Learning data science is a process of exploration. It involves continually expanding the surface area of concepts and techniques that you have at your disposal by learning new topics that build on or share a knowledge base with the topics you've already mastered. To visualize this, one can imagine a vast network of interconnected nodes. Some nodes sit toward the outside of the graph and have a lot of edges directed toward them - these are topics that require understanding lots of other related concepts before they can be learned. Then there are nodes on the interior of the graph with lots and lots of connections that lead everywhere. These are the really foundational concepts that open the doors to all sorts of new discoveries.

My own experience has been that some of these really important topics can slip through the cracks for a surprisingly long time, especially if you're mostly self-taught like I am. Going back to basics can seem like a waste of time when all of the mainstream focus and attention is on sexy new stuff like self-driving cars, but I've found that understanding the basics at a deep level really compounds your knowledge returns over time.

In a recent post I did an introduction to one such "foundational topic" called Markov Chains. Today we'll explore a related but perhaps even more basic concept - Monte Carlo methods.

Monte Carlo methods are a class of techniques that use random sampling to simulate a draw from some distribution. By making repeated draws and calculating an aggregate on the distribution of those draws, it's possible to approximate a solution to a problem that may be very hard to calculate directly.

If that sounds overly esoteric, don't worry; we're going to step through some examples that will really help crystallize the above statement. These examples are intentionally basic. They're designed to illustrate the core concept without getting lost in problem-specific details. Consider these a starting point for learning how to apply Monte Carlo more broadly.

One key point that's worth stating - Monte Carlo methods are an approach, not an algorithm. This was confusing to me at first. I kept looking for a "Monte Carlo" python library that implemented everything for me like scikit-learn does. There isn't one. It's a way of thinking about a problem, similar to dynamic programming. Each problem is different. There may be some patterns but they have to be learned over time. It isn't something that can be abstracted into a library.

The application of Monte Carlo methods tends to follow a pattern. There are four general steps, and you'll see below that the problems we tackle pretty much adhere to this formula.

1. Create a model of the domain
2. Generate random draws from the distribution over the domain
3. Perform some deterministic calculation on the output
4. Aggregate the results

This sequence informs us about the type of problems where the general application of Monte Carlo methods is useful. Specifically, when we have some generative model of a domain (i.e. something that we can use to generate data points from at will) and want to ask a question about that domain that isn't easily answered analytically, we can use Monte Carlo to get the answer instead.

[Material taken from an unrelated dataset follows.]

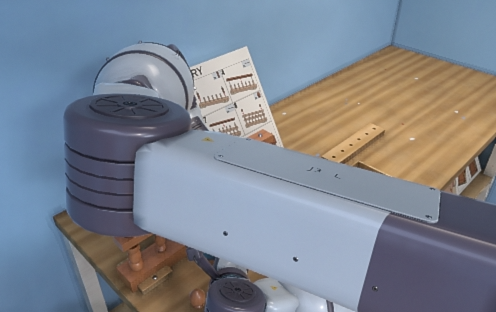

To start off, let's tackle one of the simplest domains there is - rolling a pair of dice. This is very straightforward to implement.

%matplotlib inline
import random

def roll_die():
return random.randint(1, 6)

def roll_dice():
return roll_die() + roll_die()

print(roll_dice())
print(roll_dice())
print(roll_dice())

9
8
9


Think of the dice as a probability distribution. On any given roll, there's some likelihood of getting each possible number. Collectively, these probabilities represent the distribution for the dice-rolling domain. Now imagine you want to know what this distribution looks like, having only the knowledge that you have two dice and each one can roll a 1-6 with equal probability. How would you calculate this distribution analytically? It's not obvious, even for the simplest of domains. Fortunately there's an easy way to figure it out - just roll the dice over and over, and count how many times you get each combination!

import matplotlib.pyplot as plt

def roll_histogram(samples):
rolls = []
for _ in range(samples):
rolls.append(roll_dice())

fig, ax = plt.subplots(figsize=(12, 9))
plt.hist(rolls, bins=11)

roll_histogram(100000) The histogram gives us a visual sense of the likelihood of each roll, but what if we want something more targeted? Say, for example, that we wanted to know the probability of rolling a 6 or higher? Again, consider how you would solve this with an equation. It's not easy, right? But with a few very simple lines of code we can write a function that makes this question trivial.

def prob_of_roll_greater_than_equal_to(x, n_samples):
geq = 0
for _ in range(n_samples):
if roll_dice() >= x:
geq += 1

probability = float(geq) / n_samples
print('Probability of rolling greater than or equal to {0}: {1} ({2} samples)'.format(x, probability, n_samples))


All we're doing is running a loop some number of times and rolling the dice, then recording if the result is greater than or equal to some number of interest. At the end we calculate the proportion of samples that matched our critera, and we have the probability we're interested in. Easy!

You might notice that there's a parameter for the number of samples to draw. This is one of the tricky parts of Monte Carlo. We're relying on the law of large numbers to get an accurate result, but how large is large enough? In practice it seems you just have to tinker with the number of samples and see where the result begins to stabilize (think of it as a hyper-parameter that can be tuned).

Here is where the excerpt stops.